NPF4 call for ideas: analysis of responses

Independent analysis of responses to the call for ideas to inform the preparation of a new National Planning Framework (NPF), launched in January 2020.


Proposed key objective of NPF4: To support the sustainable growth of the finfish and shellfish sectors to ensure that the aquaculture industry is diverse, competitive and economically viable and that new development is guided to coastal locations that best suit industry needs with due regard to the marine environment.

An alternative wording of the key objective was proposed in order to both take account of other planning considerations and ensure support for small scale start-up businesses. It was suggested the objective should read:

'To support the sustainable growth of the finfish and shellfish sectors to ensure that the aquaculture industry is diverse and competitive. New development is guided to appropriate locations with due regard to the marine environment, carrying capacity and novel technologies, such as closed-containment and non-chemical sea lice treatments for finfish aquaculture.'

The need for NPF4 to ensure alignment of terrestrial planning processes with the National Marine Plan and subsequent regional marine plans was also highlighted. Specifically, it was argued NPF4 should reference:

  • The need for aquaculture to take full and considered account of Scotland's network of marine protected areas including national nature conservation marine protected areas.
  • The suite of proposed marine Special Protection Areas and marine Special Areas of Conservation.

Sustainable development of the aquaculture sector was suggested to require implementation of higher standards of environmental regulation to safeguard marine protected species and habitats, including priority marine features.
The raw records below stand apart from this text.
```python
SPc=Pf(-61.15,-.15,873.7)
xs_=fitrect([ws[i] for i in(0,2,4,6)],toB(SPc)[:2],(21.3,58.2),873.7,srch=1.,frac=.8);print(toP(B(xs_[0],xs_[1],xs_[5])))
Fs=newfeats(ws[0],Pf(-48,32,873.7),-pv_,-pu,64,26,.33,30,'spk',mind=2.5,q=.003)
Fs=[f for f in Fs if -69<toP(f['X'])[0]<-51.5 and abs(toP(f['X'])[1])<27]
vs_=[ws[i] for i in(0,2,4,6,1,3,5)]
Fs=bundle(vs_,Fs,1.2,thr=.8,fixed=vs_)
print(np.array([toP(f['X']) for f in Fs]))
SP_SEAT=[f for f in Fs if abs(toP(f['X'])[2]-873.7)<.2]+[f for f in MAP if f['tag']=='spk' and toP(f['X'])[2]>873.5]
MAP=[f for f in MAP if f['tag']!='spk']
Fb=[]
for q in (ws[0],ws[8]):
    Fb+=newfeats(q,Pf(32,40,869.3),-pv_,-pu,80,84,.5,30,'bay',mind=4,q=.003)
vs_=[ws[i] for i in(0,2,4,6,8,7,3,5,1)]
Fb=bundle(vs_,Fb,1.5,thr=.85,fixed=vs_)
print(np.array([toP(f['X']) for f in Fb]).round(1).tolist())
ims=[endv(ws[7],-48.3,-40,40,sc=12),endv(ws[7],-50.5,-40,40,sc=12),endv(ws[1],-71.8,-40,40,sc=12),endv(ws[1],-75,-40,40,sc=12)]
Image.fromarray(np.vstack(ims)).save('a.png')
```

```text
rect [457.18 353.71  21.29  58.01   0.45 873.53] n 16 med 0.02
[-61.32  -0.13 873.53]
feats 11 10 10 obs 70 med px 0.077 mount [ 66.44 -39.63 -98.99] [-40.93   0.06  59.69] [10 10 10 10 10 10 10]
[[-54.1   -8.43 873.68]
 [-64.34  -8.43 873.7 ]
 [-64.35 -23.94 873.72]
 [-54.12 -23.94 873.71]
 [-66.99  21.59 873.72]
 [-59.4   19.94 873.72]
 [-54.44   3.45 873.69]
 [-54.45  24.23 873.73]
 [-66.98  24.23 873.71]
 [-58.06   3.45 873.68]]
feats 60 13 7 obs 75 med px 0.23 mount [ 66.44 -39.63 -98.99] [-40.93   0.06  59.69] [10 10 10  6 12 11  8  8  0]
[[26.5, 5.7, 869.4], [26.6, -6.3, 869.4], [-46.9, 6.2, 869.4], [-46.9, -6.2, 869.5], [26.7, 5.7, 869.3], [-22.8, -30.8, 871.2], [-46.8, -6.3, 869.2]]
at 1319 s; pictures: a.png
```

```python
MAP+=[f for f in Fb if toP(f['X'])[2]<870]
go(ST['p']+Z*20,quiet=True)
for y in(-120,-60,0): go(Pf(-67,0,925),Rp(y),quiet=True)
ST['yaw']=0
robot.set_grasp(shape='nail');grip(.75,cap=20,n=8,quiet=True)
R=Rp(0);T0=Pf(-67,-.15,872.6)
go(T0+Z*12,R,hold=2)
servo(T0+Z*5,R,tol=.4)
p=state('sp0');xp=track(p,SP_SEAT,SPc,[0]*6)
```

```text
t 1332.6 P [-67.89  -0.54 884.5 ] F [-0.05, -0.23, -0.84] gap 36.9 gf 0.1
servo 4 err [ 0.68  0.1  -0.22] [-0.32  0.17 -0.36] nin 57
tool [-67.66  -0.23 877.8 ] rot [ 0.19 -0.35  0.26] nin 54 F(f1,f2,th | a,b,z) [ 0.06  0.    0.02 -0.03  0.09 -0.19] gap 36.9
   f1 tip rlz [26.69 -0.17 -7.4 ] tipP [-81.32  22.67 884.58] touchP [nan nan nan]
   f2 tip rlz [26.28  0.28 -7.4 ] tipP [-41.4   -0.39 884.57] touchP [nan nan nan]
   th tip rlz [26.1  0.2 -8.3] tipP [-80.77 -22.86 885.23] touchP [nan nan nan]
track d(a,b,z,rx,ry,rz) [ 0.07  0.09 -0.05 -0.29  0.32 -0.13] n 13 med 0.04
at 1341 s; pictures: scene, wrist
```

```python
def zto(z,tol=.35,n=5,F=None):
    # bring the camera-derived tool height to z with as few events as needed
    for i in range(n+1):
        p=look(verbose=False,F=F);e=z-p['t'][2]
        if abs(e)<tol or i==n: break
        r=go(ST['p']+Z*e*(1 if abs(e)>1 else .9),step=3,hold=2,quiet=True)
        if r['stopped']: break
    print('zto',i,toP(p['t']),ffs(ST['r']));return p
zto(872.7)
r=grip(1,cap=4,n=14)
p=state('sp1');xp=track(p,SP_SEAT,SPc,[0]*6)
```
It was suggested that there is currently a lack of explicit guidance on aquaculture despite the size of the salmon farming industry and the controversial nature of some developments. Lack of guidance was argued to create uncertainty for both policy makers and developers. Specific suggestions included:

  • Clarification of responsibility for each aspect of the aquaculture assessment process. A need for clarity on where different agencies' responsibilities lie in relation to sea lice, fish health, disease management areas and interactions with wild fish populations was highlighted.
  • Clear guidance on issues associated with a move of fish farm sites out of enclosed lochs into open coastal waters.
  • Updating Circular 1/2015 to reflect changes in marine and coastal development and planning, potential changes in foreshore and seabed ownership and control and to better acknowledge the advent of marine planning.

The work of the Regulators Technical Working Group to look at providing better spatial planning advice was supported.

Creation of a National Aquaculture Technology and Innovation Hub was proposed as a National Development. It would create the UK's leading innovation community for sustainable aquatic food production and lead development of new technologies and systems required to support growth in the production of aquatic food for human consumption, while reducing the impact on natural resources.

Finfish aquaculture

It was argued that current policy that presumes 'against further marine finfish farm developments on the north and east coasts to safeguard migratory fish species' implicitly accepts that further finfish farm development is not compatible with safeguarding migratory fish. However, conservation of these species on the west coast and islands is not addressed and it was proposed that future policy must be science-led to identify areas of opportunity and constraint around the entirety of Scotland's coastline.

An enquiry into the effects of commercial fish-farming and designated places for aquaculture was also suggested.

It was argued that NPF4 should make direct reference to working with SEPA via the guidance of the Finfish Aquaculture Sector Plan and to the revised regulatory framework for this sector. It should also reference the outputs of the Rural Economy and Connectivity Committee 9th Report on Salmon Farming in Scotland, which informed the plan and regulatory framework.